Religion
- Affiliation: Islam

Location
- Location: Banyuwangi Regency, East Java, Indonesia
- Interactive map of Muhammad Cheng Ho Mosque Banyuwangi
- Coordinates: 8°14′18″S 114°20′44″E﻿ / ﻿8.23833°S 114.34556°E

Architecture
- Type: Mosque
- Style: Chinese and Arab architectural elements

= Cheng Ho Mosque (Banyuwangi) =

Mosque in Banyuwangi, East Java, Indonesia

Muhammad Cheng Ho Mosque Banyuwangi (Masjid Muhammad Cheng Ho Banyuwangi) is a mosque located in Banyuwangi Regency, East Java, Indonesia. The mosque incorporates architectural elements associated with Chinese and Islamic traditions and is part of a network of Cheng Ho mosques established in several cities in Indonesia.

== History ==
The mosque was established through an initiative by members of the Chinese-Indonesian Muslim community associated with the Indonesian Chinese Muslim Association (Persatuan Islam Tionghoa Indonesia – PITI), with funding from local residents, Chinese-Indonesian communities, and the organization's regional branch in East Java.

It was inaugurated on 26 November 2016 by Coordinating Minister for Political, Legal, and Security Affairs Wiranto. The inauguration was attended by the Consul General of China in Surabaya, representatives of Nahdlatul Ulama in East Java, local military officials, and members of the community.

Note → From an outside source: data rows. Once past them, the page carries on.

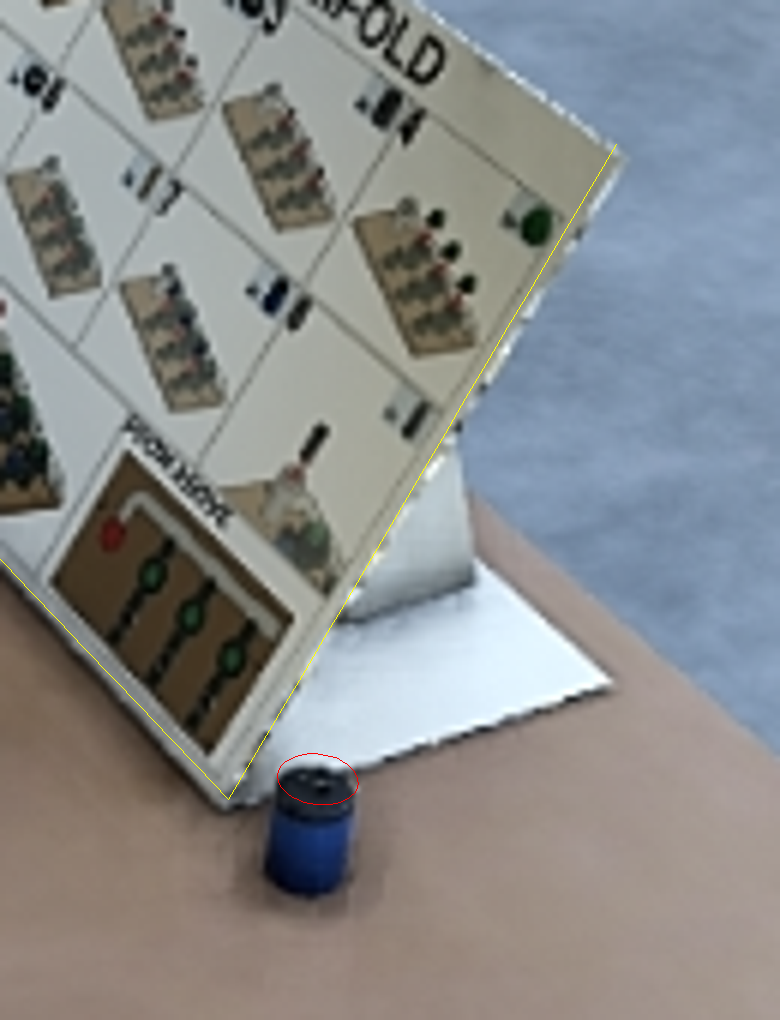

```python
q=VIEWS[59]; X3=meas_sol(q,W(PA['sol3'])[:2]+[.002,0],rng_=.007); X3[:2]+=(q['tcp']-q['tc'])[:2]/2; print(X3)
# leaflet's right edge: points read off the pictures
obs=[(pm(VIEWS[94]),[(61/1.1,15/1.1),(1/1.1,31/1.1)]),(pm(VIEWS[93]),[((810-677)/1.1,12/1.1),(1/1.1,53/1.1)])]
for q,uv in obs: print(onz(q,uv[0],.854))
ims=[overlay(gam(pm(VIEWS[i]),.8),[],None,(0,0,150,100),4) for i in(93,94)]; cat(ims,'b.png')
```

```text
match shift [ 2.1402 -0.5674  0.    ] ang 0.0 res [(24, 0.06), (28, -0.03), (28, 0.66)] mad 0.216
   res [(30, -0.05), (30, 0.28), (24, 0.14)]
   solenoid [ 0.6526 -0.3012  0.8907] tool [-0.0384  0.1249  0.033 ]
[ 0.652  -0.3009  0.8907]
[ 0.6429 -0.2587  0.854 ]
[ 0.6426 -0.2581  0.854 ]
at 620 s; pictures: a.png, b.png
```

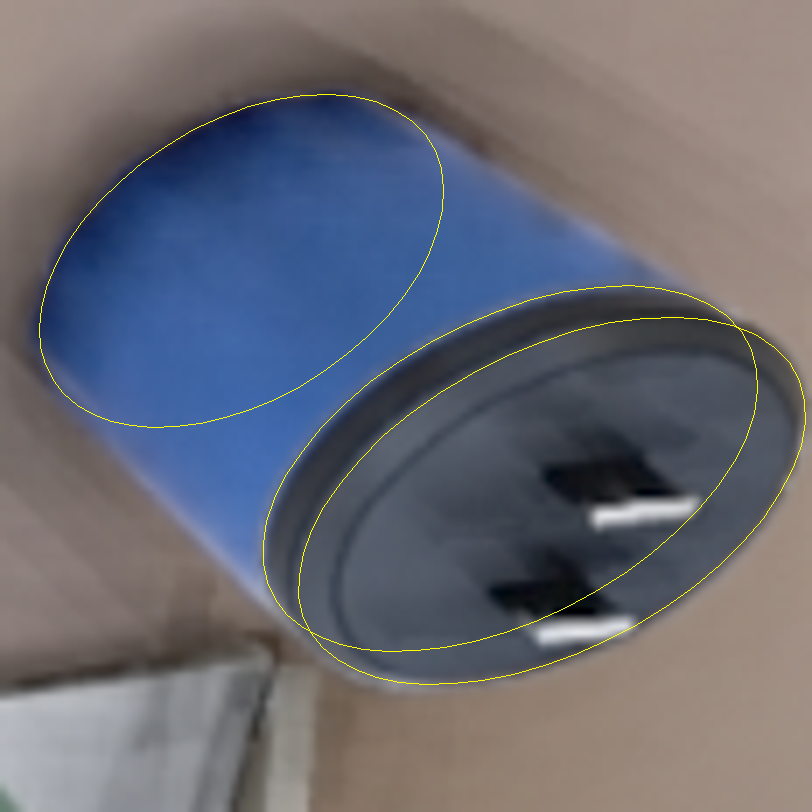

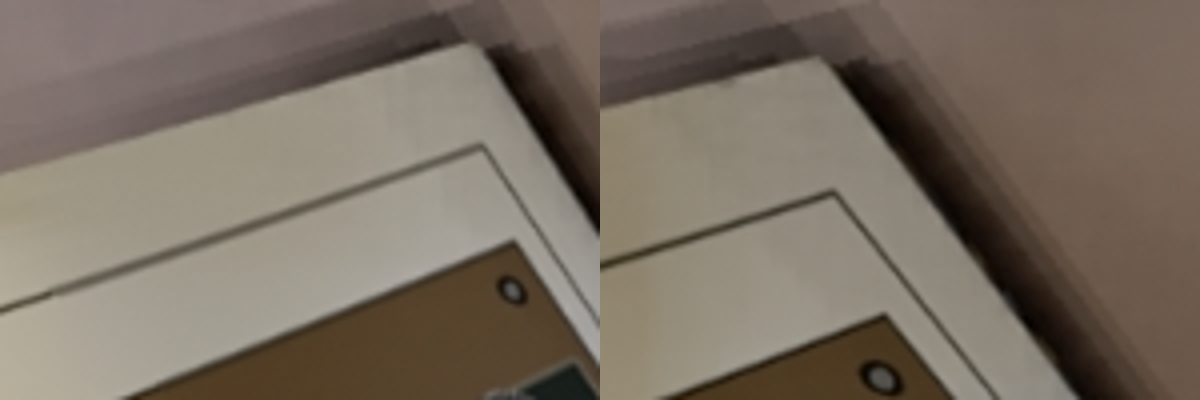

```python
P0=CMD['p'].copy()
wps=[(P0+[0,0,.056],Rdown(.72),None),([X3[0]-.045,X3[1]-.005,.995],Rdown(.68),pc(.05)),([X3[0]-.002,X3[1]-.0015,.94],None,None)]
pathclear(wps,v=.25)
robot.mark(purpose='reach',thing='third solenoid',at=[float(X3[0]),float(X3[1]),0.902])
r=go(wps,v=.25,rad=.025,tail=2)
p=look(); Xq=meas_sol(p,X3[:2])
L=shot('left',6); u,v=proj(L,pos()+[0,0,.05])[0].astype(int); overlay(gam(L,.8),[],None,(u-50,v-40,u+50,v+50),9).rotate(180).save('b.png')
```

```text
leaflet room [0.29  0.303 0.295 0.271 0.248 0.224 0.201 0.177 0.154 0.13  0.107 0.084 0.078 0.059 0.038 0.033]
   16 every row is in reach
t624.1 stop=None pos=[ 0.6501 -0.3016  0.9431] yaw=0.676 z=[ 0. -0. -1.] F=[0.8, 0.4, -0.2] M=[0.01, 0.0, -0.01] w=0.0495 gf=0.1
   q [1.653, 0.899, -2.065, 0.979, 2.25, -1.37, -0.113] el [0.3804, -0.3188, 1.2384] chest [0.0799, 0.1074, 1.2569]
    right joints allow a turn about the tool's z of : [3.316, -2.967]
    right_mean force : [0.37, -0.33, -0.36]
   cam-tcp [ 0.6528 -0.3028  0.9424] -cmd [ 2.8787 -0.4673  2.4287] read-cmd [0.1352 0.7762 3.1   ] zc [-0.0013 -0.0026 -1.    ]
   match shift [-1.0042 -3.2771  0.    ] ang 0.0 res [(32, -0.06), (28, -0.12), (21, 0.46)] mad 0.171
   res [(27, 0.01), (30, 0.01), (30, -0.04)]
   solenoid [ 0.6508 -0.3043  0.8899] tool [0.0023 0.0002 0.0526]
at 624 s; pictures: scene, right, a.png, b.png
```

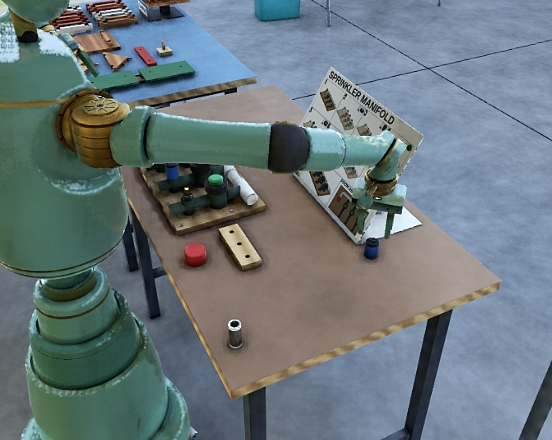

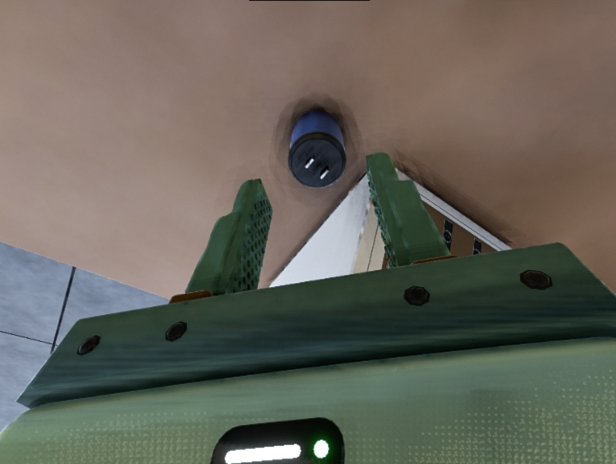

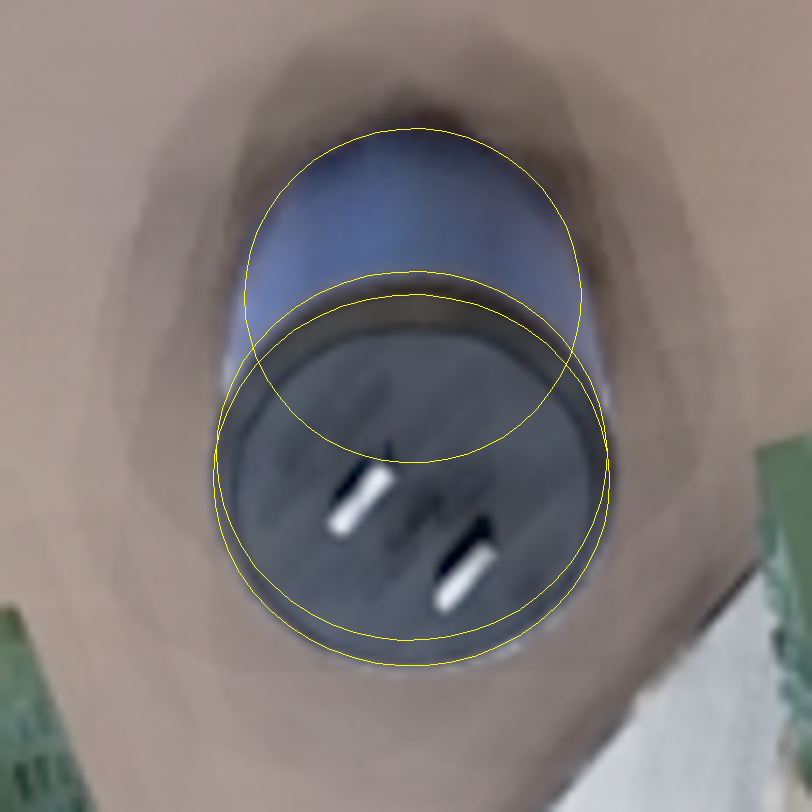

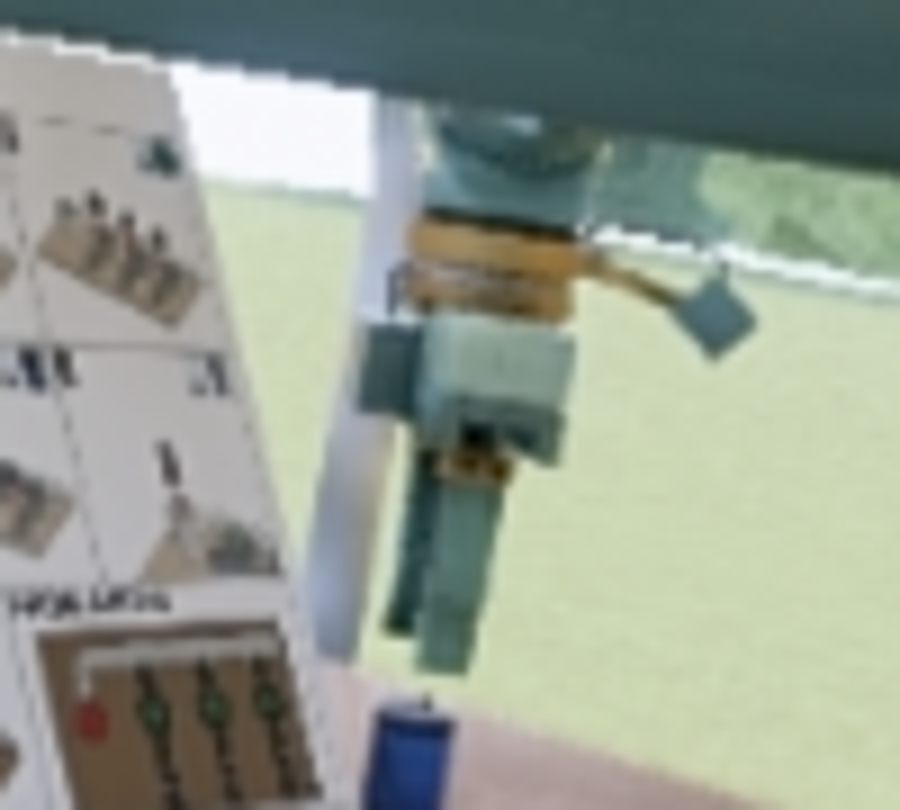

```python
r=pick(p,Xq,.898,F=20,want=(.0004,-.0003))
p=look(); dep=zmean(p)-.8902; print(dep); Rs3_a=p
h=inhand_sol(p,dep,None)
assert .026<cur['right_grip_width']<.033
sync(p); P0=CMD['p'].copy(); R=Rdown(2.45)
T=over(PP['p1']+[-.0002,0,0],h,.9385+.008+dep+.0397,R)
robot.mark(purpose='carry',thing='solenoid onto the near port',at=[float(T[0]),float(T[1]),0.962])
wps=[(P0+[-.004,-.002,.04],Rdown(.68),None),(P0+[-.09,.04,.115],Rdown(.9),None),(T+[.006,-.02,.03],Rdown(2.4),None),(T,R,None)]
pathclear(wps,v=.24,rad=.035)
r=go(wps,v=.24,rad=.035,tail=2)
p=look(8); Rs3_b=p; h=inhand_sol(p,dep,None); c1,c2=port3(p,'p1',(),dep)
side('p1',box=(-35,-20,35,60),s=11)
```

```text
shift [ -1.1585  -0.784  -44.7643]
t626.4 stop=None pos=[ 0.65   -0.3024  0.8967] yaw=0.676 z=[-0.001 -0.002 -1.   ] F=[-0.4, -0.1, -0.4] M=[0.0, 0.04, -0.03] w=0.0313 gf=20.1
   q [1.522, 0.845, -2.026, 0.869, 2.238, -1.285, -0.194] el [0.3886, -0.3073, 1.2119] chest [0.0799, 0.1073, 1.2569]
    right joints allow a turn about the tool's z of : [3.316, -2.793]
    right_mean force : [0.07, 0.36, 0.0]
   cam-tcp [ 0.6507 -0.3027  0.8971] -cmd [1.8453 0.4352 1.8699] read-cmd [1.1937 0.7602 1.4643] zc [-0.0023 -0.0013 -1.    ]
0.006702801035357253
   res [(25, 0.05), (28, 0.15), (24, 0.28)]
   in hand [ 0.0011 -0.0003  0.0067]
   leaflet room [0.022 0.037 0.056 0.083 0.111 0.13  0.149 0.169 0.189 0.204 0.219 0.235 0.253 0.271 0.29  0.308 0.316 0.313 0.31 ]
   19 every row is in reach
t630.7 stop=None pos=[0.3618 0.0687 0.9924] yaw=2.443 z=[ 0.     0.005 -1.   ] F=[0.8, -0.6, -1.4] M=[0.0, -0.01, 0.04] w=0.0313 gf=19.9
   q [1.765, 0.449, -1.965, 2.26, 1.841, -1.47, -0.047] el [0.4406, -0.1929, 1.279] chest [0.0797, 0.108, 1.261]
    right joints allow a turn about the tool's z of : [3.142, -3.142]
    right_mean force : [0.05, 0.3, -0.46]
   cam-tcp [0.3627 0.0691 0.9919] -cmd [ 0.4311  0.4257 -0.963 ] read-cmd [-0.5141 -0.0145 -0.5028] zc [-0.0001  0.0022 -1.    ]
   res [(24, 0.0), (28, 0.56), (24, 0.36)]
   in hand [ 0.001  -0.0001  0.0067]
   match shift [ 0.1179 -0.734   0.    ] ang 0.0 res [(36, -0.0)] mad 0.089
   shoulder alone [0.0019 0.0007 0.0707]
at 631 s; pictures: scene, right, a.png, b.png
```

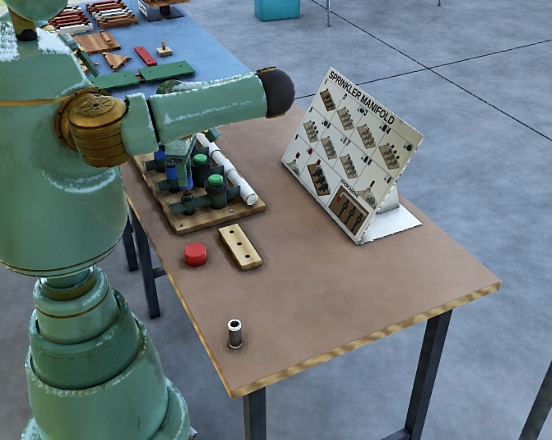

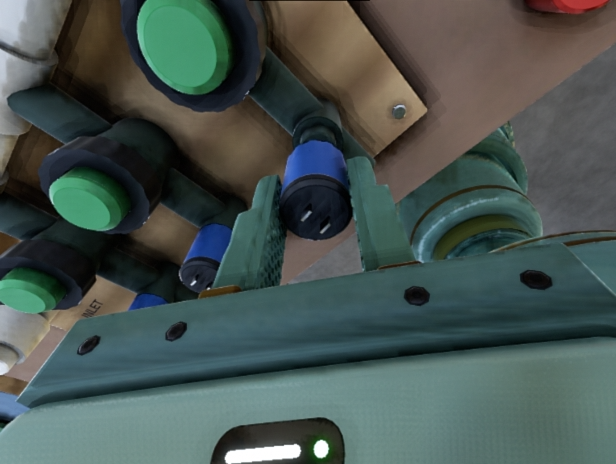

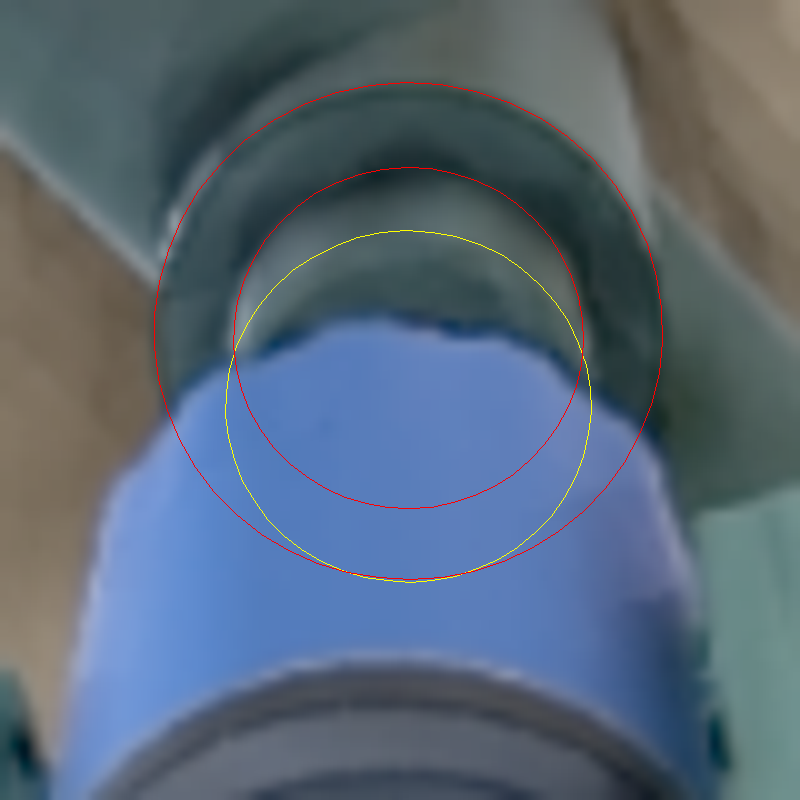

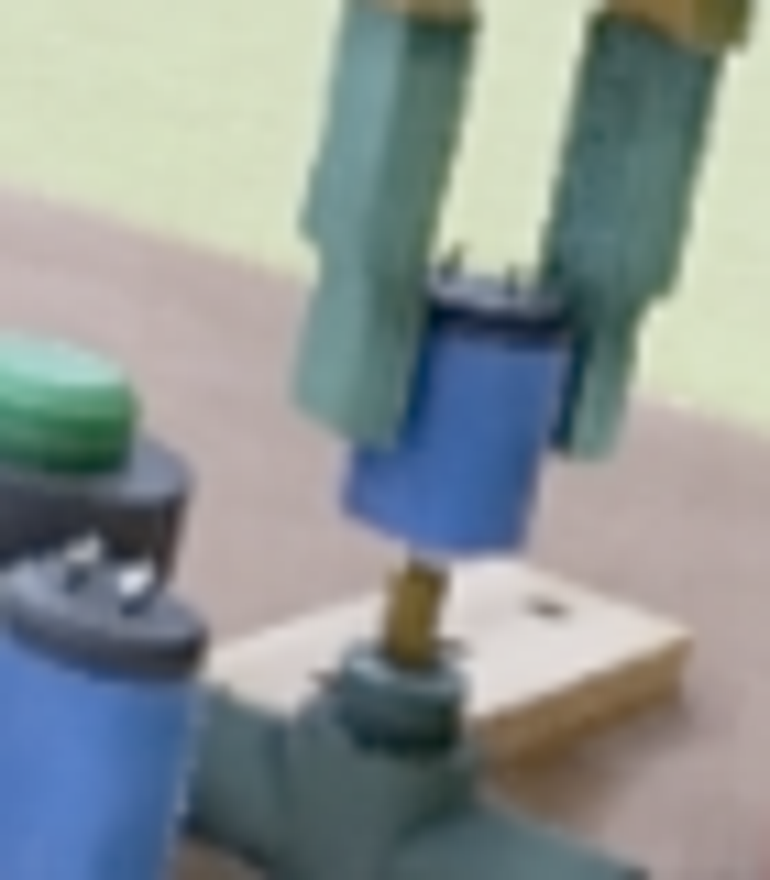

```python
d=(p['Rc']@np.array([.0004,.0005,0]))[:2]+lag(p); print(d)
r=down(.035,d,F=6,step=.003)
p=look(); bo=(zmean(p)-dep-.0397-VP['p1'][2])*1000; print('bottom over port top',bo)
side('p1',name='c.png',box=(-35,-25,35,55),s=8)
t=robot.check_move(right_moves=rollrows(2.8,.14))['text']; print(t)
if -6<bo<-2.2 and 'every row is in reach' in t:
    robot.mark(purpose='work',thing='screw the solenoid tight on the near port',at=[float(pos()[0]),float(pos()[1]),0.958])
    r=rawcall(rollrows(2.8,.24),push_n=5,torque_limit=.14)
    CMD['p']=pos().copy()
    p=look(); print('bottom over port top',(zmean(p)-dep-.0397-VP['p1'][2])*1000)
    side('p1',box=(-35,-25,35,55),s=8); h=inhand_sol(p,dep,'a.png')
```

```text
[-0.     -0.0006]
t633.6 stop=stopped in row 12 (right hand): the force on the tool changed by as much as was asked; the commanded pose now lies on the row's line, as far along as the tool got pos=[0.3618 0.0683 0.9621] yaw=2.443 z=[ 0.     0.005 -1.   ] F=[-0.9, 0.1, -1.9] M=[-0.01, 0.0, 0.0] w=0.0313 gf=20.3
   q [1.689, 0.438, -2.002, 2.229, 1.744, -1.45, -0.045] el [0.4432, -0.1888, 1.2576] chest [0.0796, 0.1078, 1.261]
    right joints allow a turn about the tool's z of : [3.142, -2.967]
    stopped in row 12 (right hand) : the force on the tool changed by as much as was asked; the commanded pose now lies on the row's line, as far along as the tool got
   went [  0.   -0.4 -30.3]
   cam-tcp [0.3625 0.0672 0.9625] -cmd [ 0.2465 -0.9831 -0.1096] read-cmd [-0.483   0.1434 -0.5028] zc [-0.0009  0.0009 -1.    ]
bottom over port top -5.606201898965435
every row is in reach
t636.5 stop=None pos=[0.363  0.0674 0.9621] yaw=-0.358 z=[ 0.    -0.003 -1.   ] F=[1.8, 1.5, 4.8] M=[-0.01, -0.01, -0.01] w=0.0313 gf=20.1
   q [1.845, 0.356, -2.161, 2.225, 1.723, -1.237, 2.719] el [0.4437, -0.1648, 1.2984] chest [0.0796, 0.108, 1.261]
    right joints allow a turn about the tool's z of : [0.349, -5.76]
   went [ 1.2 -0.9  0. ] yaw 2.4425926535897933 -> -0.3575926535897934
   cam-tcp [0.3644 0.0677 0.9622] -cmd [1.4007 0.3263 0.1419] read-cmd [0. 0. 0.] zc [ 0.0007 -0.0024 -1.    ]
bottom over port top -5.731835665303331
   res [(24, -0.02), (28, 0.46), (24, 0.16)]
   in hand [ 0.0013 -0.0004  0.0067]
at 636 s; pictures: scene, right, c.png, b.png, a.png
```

The name of the mosque refers to Muhammad Cheng Ho, a Chinese admiral associated with voyages across Southeast Asia in the early 15th century. Historical accounts cited in these sources associate Cheng Ho with maritime expeditions between 1405 and 1433, including visits to parts of the Indonesian archipelago.

== Architecture ==
The mosque features a multi-tiered roof with five levels that become progressively smaller toward the top, reflecting forms associated with pagoda-style structures.

The entrance gate and surrounding fence incorporate design elements associated with Chinese temple architecture, with a colour scheme dominated by red, yellow, and green. The overall design combines these features with elements commonly associated with mosque architecture.

The main mosque building measures approximately 28 × 26 metres, while the surrounding complex, including an Islamic boarding school, covers an area of about 2 hectares.

== Function ==
Muhammad Cheng Ho Mosque Banyuwangi functions as a place of worship for Muslims in the area and is also integrated with the pesantren (Islamic boarding school) Adz-Dzikra Muhammad Cheng Ho.

The complex is used for religious education, community activities, and daily prayers. The pesantren associated with the mosque is identified in the sources as one of the early Cheng Ho-affiliated Islamic boarding schools established in Indonesia.